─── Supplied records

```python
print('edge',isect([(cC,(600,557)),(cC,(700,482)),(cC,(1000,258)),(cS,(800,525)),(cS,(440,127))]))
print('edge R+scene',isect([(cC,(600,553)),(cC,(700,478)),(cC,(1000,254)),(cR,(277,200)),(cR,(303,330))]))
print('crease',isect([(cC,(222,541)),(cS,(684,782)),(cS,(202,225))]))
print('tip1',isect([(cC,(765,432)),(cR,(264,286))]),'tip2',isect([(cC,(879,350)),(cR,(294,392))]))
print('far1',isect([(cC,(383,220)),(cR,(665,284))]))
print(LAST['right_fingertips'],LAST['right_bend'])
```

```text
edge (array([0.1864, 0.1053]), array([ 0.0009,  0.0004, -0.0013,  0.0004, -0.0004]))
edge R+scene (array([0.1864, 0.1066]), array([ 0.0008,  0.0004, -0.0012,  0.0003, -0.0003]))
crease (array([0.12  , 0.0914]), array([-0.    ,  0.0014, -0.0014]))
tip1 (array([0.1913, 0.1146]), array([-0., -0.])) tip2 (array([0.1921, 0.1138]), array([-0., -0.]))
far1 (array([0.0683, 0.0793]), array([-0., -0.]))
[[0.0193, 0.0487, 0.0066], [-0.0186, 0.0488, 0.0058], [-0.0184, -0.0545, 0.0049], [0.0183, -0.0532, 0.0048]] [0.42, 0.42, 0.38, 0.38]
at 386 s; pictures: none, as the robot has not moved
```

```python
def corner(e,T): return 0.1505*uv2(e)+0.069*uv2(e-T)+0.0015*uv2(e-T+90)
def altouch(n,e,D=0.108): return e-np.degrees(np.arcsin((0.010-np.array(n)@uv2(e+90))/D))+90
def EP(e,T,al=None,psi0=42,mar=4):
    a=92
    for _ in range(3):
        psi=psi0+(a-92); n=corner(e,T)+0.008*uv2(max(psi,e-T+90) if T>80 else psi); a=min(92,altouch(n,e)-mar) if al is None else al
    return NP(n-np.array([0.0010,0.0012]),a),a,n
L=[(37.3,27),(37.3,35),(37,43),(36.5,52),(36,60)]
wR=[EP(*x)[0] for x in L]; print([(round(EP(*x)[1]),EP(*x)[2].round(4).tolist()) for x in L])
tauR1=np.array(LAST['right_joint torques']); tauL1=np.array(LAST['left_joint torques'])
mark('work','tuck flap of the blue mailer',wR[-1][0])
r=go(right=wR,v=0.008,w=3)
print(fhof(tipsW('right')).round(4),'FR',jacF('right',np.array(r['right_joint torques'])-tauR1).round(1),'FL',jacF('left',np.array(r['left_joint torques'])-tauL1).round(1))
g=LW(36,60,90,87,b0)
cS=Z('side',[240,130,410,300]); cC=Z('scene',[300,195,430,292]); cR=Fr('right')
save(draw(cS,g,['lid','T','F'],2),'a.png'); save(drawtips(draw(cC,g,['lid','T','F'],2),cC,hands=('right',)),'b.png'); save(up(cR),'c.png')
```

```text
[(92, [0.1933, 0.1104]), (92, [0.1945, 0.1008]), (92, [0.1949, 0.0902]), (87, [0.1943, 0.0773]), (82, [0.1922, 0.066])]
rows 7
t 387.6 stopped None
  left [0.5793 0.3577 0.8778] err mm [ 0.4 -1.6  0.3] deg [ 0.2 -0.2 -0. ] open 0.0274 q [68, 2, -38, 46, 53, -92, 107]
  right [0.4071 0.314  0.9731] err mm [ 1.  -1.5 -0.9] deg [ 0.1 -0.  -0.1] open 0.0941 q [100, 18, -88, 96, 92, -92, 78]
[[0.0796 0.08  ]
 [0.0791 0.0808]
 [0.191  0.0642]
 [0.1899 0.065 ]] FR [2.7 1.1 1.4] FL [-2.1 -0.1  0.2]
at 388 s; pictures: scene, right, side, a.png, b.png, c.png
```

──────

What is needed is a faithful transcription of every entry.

```python
print('edge',isect([(cC,(600,557)),(cC,(700,482)),(cC,(1000,258)),(cS,(800,525)),(cS,(440,127))]))
print('edge R+scene',isect([(cC,(600,553)),(cC,(700,478)),(cC,(1000,254)),(cR,(277,200)),(cR,(303,330))]))
print('crease',isect([(cC,(222,541)),(cS,(684,782)),(cS,(202,225))]))
print('tip1',isect([(cC,(765,432)),(cR,(264,286))]),'tip2',isect([(cC,(879,350)),(cR,(294,392))]))
print('far1',isect([(cC,(383,220)),(cR,(665,284))]))
print(LAST['right_fingertips'],LAST['right_bend'])
```

```text
edge (array([0.1864, 0.1053]), array([ 0.0009,  0.0004, -0.0013,  0.0004, -0.0004]))
edge R+scene (array([0.1864, 0.1066]), array([ 0.0008,  0.0004, -0.0012,  0.0003, -0.0003]))
crease (array([0.12  , 0.0914]), array([-0.    ,  0.0014, -0.0014]))
tip1 (array([0.1913, 0.1146]), array([-0., -0.])) tip2 (array([0.1921, 0.1138]), array([-0., -0.]))
far1 (array([0.0683, 0.0793]), array([-0., -0.]))
[[0.0193, 0.0487, 0.0066], [-0.0186, 0.0488, 0.0058], [-0.0184, -0.0545, 0.0049], [0.0183, -0.0532, 0.0048]] [0.42, 0.42, 0.38, 0.38]
at 386 s; pictures: none, as the robot has not moved
```

```python
def corner(e,T): return 0.1505*uv2(e)+0.069*uv2(e-T)+0.0015*uv2(e-T+90)
def altouch(n,e,D=0.108): return e-np.degrees(np.arcsin((0.010-np.array(n)@uv2(e+90))/D))+90
def EP(e,T,al=None,psi0=42,mar=4):
    a=92
    for _ in range(3):
        psi=psi0+(a-92); n=corner(e,T)+0.008*uv2(max(psi,e-T+90) if T>80 else psi); a=min(92,altouch(n,e)-mar) if al is None else al
    return NP(n-np.array([0.0010,0.0012]),a),a,n
L=[(37.3,27),(37.3,35),(37,43),(36.5,52),(36,60)]
wR=[EP(*x)[0] for x in L]; print([(round(EP(*x)[1]),EP(*x)[2].round(4).tolist()) for x in L])
tauR1=np.array(LAST['right_joint torques']); tauL1=np.array(LAST['left_joint torques'])
mark('work','tuck flap of the blue mailer',wR[-1][0])
r=go(right=wR,v=0.008,w=3)
print(fhof(tipsW('right')).round(4),'FR',jacF('right',np.array(r['right_joint torques'])-tauR1).round(1),'FL',jacF('left',np.array(r['left_joint torques'])-tauL1).round(1))
g=LW(36,60,90,87,b0)
cS=Z('side',[240,130,410,300]); cC=Z('scene',[300,195,430,292]); cR=Fr('right')
save(draw(cS,g,['lid','T','F'],2),'a.png'); save(drawtips(draw(cC,g,['lid','T','F'],2),cC,hands=('right',)),'b.png'); save(up(cR),'c.png')
```

```text
[(92, [0.1933, 0.1104]), (92, [0.1945, 0.1008]), (92, [0.1949, 0.0902]), (87, [0.1943, 0.0773]), (82, [0.1922, 0.066])]
rows 7
t 387.6 stopped None
  left [0.5793 0.3577 0.8778] err mm [ 0.4 -1.6  0.3] deg [ 0.2 -0.2 -0. ] open 0.0274 q [68, 2, -38, 46, 53, -92, 107]
  right [0.4071 0.314  0.9731] err mm [ 1.  -1.5 -0.9] deg [ 0.1 -0.  -0.1] open 0.0941 q [100, 18, -88, 96, 92, -92, 78]
[[0.0796 0.08  ]
 [0.0791 0.0808]
 [0.191  0.0642]
 [0.1899 0.065 ]] FR [2.7 1.1 1.4] FL [-2.1 -0.1  0.2]
at 388 s; pictures: scene, right, side, a.png, b.png, c.png
```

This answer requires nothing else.